Chylothorax associated with substernal goiter treated with transcervical thyroidectomy.

机构信息

Division of Otolaryngology-Head and Neck Surgery, University of Utah Health Sciences Center, Salt Lake City, Utah 84132, USA.

出版信息

Thyroid. 2011 May;21(5):551-3. doi: 10.1089/thy.2010.0405. Epub 2011 Apr 10.

Abstract

BACKGROUND

Substernal goiters are frequently associated with compressive symptoms. Compression of the trachea and esophagus are common, whereas thoracic duct compression is a rare occurrence.

METHODS

We report a rare case of a 72-year-old woman with thoracic duct compression by a large substernal goiter that presented with shortness of breath. After undergoing thoracentesis multiple times, the patient was treated with thyroidectomy.

RESULTS

Transcervical thyroidectomy was performed without sternotomy. This led to resolution of her symptoms.
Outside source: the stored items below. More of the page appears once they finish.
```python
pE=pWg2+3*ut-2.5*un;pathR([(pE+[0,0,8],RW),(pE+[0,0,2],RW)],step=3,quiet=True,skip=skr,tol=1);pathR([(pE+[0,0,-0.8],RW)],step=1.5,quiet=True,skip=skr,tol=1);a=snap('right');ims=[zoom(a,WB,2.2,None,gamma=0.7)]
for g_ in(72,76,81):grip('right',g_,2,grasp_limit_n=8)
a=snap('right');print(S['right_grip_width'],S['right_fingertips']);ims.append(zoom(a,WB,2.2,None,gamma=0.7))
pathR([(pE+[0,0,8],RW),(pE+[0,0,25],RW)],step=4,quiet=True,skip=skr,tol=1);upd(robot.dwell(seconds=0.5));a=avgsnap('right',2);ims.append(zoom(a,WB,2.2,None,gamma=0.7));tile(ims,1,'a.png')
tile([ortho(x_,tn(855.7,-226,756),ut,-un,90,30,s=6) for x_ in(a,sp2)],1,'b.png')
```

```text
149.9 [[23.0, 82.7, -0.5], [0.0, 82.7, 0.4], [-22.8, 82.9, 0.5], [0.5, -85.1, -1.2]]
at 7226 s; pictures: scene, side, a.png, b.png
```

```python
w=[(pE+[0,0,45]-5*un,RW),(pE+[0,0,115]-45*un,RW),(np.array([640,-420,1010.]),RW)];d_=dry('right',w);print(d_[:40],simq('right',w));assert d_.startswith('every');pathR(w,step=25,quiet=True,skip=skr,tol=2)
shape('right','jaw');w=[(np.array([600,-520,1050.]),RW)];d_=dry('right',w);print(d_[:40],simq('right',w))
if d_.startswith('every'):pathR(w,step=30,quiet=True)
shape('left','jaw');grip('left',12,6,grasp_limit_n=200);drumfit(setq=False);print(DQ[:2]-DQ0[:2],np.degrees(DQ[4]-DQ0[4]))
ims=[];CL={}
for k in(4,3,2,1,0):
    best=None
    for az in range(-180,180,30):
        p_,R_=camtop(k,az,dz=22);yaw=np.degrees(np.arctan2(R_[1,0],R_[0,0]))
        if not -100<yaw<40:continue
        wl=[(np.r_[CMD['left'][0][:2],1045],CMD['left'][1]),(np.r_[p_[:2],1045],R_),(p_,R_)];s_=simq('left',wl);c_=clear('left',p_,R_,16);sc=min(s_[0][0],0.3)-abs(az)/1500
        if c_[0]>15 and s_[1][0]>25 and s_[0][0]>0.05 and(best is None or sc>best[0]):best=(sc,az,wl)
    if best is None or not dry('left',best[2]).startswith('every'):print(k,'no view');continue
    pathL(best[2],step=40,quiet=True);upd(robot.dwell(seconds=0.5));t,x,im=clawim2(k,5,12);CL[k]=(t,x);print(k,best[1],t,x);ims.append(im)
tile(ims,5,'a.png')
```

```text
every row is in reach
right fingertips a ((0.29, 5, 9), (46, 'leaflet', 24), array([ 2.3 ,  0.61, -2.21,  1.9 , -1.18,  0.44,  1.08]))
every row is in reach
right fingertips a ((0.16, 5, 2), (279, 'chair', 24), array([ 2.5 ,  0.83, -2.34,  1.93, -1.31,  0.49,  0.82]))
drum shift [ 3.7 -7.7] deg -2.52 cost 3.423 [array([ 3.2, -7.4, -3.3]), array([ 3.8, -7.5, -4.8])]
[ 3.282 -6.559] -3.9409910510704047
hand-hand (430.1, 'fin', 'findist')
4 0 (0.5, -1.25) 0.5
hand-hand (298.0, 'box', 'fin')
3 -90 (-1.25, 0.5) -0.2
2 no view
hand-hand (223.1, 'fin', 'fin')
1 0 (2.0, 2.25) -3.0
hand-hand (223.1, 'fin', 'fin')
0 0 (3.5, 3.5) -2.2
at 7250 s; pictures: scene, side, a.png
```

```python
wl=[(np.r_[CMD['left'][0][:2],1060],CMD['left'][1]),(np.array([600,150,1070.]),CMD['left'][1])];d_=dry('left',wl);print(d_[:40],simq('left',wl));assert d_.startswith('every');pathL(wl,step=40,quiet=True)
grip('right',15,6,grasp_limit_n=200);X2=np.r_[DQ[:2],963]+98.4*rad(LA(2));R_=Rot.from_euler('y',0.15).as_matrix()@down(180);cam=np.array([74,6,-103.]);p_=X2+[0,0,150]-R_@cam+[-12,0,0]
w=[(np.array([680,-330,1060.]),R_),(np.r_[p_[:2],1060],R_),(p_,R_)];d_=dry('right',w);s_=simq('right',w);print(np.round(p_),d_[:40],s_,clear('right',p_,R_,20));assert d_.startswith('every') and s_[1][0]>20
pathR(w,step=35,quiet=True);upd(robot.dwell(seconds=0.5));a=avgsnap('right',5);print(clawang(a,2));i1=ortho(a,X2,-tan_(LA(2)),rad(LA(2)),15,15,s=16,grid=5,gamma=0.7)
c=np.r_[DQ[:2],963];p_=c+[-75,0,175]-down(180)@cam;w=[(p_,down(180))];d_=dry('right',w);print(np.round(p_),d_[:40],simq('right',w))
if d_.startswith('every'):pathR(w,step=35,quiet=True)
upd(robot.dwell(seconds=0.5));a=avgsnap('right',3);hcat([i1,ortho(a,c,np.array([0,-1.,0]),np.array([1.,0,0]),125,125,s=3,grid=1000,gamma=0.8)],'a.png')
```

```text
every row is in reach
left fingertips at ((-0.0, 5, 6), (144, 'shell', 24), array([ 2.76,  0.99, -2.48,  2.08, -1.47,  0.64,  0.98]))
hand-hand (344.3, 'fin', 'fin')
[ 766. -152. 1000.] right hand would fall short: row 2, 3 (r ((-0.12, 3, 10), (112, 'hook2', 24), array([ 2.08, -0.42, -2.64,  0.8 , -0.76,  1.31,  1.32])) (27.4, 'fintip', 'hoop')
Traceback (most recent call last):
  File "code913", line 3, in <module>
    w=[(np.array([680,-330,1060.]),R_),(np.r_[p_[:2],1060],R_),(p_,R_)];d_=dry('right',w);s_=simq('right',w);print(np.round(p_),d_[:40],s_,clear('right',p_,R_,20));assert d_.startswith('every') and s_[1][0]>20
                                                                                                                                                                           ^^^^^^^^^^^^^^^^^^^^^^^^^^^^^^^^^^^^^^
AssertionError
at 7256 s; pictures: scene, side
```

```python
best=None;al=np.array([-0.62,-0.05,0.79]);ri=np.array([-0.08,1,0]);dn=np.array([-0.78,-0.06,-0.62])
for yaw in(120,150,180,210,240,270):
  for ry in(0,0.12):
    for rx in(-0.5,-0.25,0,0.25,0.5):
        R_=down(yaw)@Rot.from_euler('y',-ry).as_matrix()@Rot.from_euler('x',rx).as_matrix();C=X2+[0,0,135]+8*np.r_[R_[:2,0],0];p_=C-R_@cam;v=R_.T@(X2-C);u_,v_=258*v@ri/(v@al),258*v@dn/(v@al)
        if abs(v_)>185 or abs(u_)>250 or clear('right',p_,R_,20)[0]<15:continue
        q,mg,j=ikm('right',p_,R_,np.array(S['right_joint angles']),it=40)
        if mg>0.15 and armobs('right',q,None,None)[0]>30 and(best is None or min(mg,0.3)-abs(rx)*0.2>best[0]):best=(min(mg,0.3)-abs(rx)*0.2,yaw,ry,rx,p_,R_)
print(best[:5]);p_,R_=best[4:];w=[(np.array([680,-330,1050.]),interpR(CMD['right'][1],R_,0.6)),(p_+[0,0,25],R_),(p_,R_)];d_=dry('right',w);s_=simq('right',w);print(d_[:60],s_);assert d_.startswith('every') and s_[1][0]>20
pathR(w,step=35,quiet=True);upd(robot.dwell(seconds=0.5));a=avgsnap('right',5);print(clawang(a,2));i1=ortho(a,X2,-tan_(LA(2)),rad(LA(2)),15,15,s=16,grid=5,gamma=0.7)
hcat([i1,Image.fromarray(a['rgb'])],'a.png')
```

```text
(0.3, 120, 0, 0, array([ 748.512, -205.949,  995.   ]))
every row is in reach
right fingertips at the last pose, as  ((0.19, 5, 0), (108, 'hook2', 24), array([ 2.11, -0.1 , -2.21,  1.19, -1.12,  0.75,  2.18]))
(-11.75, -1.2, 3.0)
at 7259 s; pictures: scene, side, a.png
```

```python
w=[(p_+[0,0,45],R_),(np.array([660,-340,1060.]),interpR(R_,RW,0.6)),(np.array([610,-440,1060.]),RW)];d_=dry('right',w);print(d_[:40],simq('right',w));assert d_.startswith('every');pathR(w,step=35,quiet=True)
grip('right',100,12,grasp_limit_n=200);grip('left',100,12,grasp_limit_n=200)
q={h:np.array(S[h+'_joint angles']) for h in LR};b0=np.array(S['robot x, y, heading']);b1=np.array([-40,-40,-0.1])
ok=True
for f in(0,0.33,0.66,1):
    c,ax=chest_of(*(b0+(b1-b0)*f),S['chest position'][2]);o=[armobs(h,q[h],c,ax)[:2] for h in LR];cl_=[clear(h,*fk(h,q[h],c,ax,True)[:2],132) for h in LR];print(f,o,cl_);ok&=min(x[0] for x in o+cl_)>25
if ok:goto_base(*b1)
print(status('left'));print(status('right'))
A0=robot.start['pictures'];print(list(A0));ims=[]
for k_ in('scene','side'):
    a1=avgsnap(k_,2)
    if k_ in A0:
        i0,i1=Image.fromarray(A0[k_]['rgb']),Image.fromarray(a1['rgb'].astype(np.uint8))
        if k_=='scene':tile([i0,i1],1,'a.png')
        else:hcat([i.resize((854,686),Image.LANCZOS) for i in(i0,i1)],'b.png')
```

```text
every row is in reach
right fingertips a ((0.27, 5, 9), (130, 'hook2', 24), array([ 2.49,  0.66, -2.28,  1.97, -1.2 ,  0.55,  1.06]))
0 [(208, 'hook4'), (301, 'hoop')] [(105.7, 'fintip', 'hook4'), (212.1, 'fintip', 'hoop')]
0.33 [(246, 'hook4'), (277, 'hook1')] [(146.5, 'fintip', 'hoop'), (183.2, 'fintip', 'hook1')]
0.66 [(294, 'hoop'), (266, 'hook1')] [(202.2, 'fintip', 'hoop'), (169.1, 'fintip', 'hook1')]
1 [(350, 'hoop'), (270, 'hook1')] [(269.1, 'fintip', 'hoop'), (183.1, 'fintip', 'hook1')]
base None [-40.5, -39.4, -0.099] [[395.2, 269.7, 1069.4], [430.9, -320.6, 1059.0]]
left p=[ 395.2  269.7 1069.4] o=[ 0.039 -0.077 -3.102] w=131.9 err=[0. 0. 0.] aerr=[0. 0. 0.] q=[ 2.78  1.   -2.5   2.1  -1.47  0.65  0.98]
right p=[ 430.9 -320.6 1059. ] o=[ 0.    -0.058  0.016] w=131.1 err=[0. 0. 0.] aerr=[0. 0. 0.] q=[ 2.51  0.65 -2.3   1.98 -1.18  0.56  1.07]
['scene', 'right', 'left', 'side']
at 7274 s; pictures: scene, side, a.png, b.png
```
Confirmation of chylothorax resolution was obtained with postoperative computed tomography of the chest.

CONCLUSION

Chylothorax is a rare sequela of substernal goiters. It can be managed with thyroidectomy. Sternotomy was avoided in this case.

摘要

背景

胸骨后甲状腺肿常伴有压迫症状。气管和食管受压很常见,而胸导管受压则较为罕见。

方法

我们报告了一例罕见的 72 岁女性病例,其巨大胸骨后甲状腺肿压迫胸导管,导致呼吸困难。在多次进行胸腔穿刺后,患者接受了甲状腺切除术。

结果

经颈甲状腺切除术,无需胸骨切开术。这导致她的症状得到缓解。术后胸部计算机断层扫描证实乳糜胸得到解决。

结论

乳糜胸是胸骨后甲状腺肿的罕见后遗症。它可以通过甲状腺切除术来治疗。在这种情况下避免了胸骨切开术。